Munjals-Burmans: On May 1, the Munjal-Burman combine presented the FHL board with a "revised investment proposal" to invest Rs 1,800 crore directly, without any due diligence. Its previous offer proposed a direct infusion of Rs 1,500 crore, so the new deal is significantly sweeter. Of the proposed investment amount, Rs 800 crore will be invested through preferential issue of equity shares and the balance through preferential issue of warrants, based on FHL's current business and financial position. The offer letter also proposed a strategic sale of the SRL Diagnostics unit after divesting FHL's stake in it.

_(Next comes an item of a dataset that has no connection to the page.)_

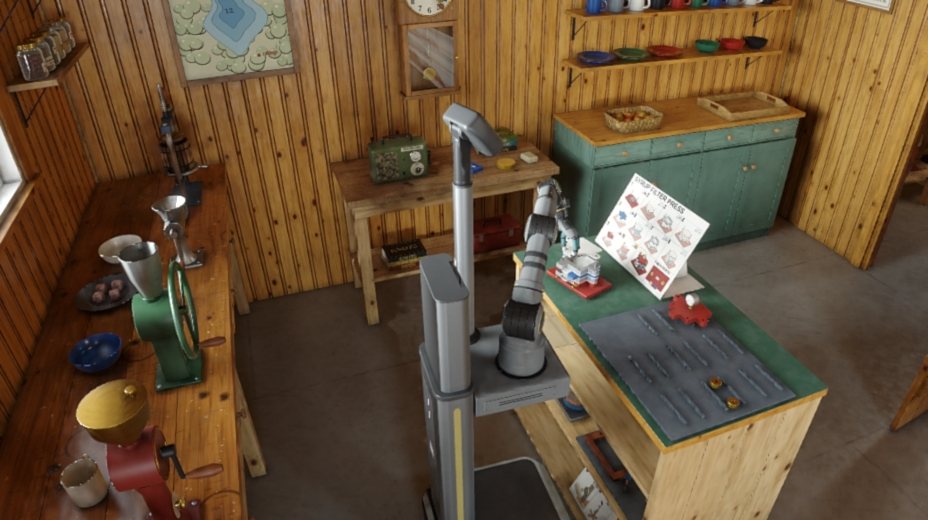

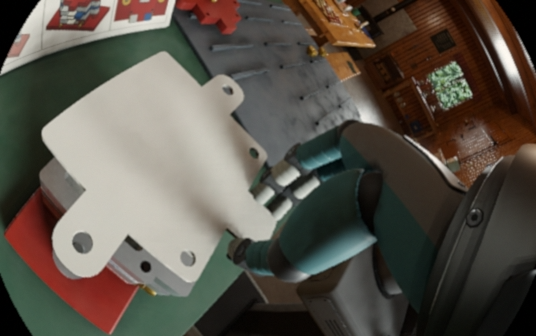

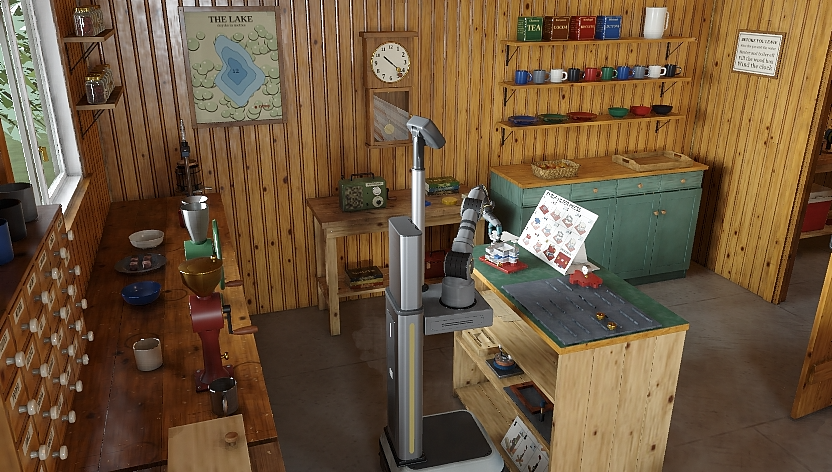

Manipal-TGP: The revised offer made last Sunday valued FHL at Rs 8,358 crore, or Rs 160 per share. The consortium will be investing around Rs 3,300 crore in the deal for FHL, of which Rs 2,100 crore will be invested in the company and Rs 1,200 crore will be used to buy the 30.93 per cent stake held by private equity firms in SRL Diagnostics. Also, as per the terms of the latest offer, Manipal Hospitals will merge with FHL, as against the earlier proposal to demerge Fortis' hospitals business and merge it with Manipal Hospitals.IHH Healthcare Berhad: The same day, the Malaysian hospital chain also upped its offer for FHL by 9 per cent. The "Enhanced Revised Proposal" offered an immediate equity infusion of Rs 650 crore at a valuation of Rs 175 a share, up from its previous offer at Rs 160 per share, along with a subsequent equity infusion of Rs 3,350 crore subject to satisfactory completion of the due diligence process. Yesterday, IHH submitted a clarification to the FHL board saying that the due diligence exercise shall only result in a 'go' or 'no-go' outcome, as the case may be, where the subsequent equity infusion is concerned. "The due diligence is not intended to be a price adjustment mechanism for the subsequent equity infusion," it added.

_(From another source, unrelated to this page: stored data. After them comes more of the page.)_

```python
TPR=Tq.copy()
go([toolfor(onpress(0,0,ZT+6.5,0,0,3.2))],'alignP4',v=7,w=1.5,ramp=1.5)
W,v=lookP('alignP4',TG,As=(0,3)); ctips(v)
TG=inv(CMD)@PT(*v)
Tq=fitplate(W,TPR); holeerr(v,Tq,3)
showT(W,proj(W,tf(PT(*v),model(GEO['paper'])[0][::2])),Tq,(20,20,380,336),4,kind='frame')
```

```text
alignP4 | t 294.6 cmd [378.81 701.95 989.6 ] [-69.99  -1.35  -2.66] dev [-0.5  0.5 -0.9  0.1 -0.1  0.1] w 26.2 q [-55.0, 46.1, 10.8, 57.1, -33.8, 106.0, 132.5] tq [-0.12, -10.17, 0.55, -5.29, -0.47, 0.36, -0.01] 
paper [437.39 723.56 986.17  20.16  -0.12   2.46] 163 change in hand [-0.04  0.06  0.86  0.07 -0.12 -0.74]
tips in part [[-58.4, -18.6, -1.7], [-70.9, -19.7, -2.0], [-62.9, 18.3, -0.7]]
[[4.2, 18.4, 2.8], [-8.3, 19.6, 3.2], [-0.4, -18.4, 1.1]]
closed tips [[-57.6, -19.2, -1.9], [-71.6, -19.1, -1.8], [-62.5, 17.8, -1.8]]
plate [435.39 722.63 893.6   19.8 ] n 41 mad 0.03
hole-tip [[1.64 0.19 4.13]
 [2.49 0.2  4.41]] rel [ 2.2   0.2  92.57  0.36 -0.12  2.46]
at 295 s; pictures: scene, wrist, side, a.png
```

KKR-backed Radiant Life Care: This offer letter proposed a binding offer to purchase the Fortis hospital in Mulund, Mumbai, "without due diligence and as a going concern at an enterprise valuation of Rs 1,200 crore as the first step". The second part of the offer - non-binding at this stage and subject to due diligence - proposed spinning off SRL Diagnostics "for the time being so that FHL can run an independent competitive sale process". Radiant further proposed a demerger of the hospitals business from FHL into a new company followed by an all-cash open offer to shareholders of the new entity at a price of Rs 126 per share. The offer is subject to Radiant being able to acquire 26 per cent or more shares of the new company. "In order to fund RHT stake acquisition, we propose a rights issue offer by NewCo [new entity]. The entire rights offer amount would be back-stopped by Radiant," the offer letter added.